Layanan masyarakat selama 24 jam itu amat dibutuhkan warga sekitar yang rata-rata bekerja sebagai buruh bangunan di luar daerah. Pada umumnya, mereka baru bisa pulang ke rumah pada sore hari sehingga tidak memiliki waktu ke balai desa pada siang hari.
“Jika warga butuh pertolongan pada malam hari, kami persilakan datang ke balai desa. Biasanya warga butuh kendaraan menuju rumah sakit. Kami memang tidak punya kendaraan roda empat, tapi paling tidak, kami bisa membantu mencarikan,” terang Gunawan.
Kepala Dusun Karangnongko, Sardi, mengaku mendapat jatah piket pada Minggu malam. Dia sudah terbiasa melayani permasalahan administrasi kependudukan dari warga sekitar ketika piket malam. Petugas piket, kata dia, menjadi andalan warga jika butuh pertolongan di malam hari.
“Belum lama ini ada warga kami yang mengalami kecelakaan di kawasan Kalijambe pada tengah malam. Begitu mendapat kabar itu, kami bergerak cepat untuk memberi pertolongan. Kami membawa korban ke rumah sakit untuk mendapat pengobatan,” kata Sardi.
Sardi mengakui tidak selamanya warga butuh pertolongan pada malam hari. Meski begitu, piket malam, bagi dia merupakan sebuah panggilan. “Kalau tidak piket justru merasa tidak tenang di rumah.

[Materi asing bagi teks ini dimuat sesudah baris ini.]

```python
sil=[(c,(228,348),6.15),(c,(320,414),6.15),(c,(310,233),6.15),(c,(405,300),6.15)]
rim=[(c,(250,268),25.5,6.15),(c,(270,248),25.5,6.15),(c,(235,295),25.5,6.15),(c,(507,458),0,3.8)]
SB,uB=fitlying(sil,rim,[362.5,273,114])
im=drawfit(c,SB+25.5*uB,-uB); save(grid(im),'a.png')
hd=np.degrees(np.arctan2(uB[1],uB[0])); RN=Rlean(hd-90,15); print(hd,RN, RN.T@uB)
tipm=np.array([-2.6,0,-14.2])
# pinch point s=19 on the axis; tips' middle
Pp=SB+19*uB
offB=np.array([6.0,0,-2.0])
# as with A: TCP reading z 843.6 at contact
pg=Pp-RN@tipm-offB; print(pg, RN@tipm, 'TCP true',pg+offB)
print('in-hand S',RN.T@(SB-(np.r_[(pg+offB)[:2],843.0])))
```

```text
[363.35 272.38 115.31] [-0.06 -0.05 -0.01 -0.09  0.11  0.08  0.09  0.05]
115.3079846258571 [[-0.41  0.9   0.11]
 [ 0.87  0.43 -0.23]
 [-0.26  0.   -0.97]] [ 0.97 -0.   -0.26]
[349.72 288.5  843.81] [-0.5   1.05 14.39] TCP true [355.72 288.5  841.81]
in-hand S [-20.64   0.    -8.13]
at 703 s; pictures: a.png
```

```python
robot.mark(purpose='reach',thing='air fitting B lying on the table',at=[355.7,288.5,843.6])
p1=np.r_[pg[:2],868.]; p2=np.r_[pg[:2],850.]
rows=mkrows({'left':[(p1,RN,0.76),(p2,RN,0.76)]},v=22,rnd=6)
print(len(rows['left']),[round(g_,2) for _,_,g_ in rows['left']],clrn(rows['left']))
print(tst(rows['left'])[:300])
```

Malah ada beban di pikiran. Jangan-jangan nanti warga membutuhkan pertolongan kami,” paparnya.
Untuk mengusir jenuh, para perangkat desa yang piket malam itu biasa menonton petunjukan wayang kulit, tayub melalui DVD player yang disediakan di balai desa.
“Saya paling suka nonton wayang. Kesenian ini menjadi penghibur kami kala merasa jenuh,” terangnya.
Sriyanti, 30, warga sekitar mendukung dibukanya layanan 24 jam di Balai Desa Sunggingan. Menurutnya, permasalahan yang dihadapi warga tidak mengenal waktu sehingga layanan 24 jam itu amat dibutuhkan.
“Misal kalau tiba-tiba ada ibu-ibu yang mau melahirkan, kan tidak bisa ditunda sampai besok pagi. Malam itu juga harus ada yang bersedia mengantar ke rumah sakit atau bidan. Biasanya, warga meminta tolong para perangkat desa yang piket malam,” ujarnya.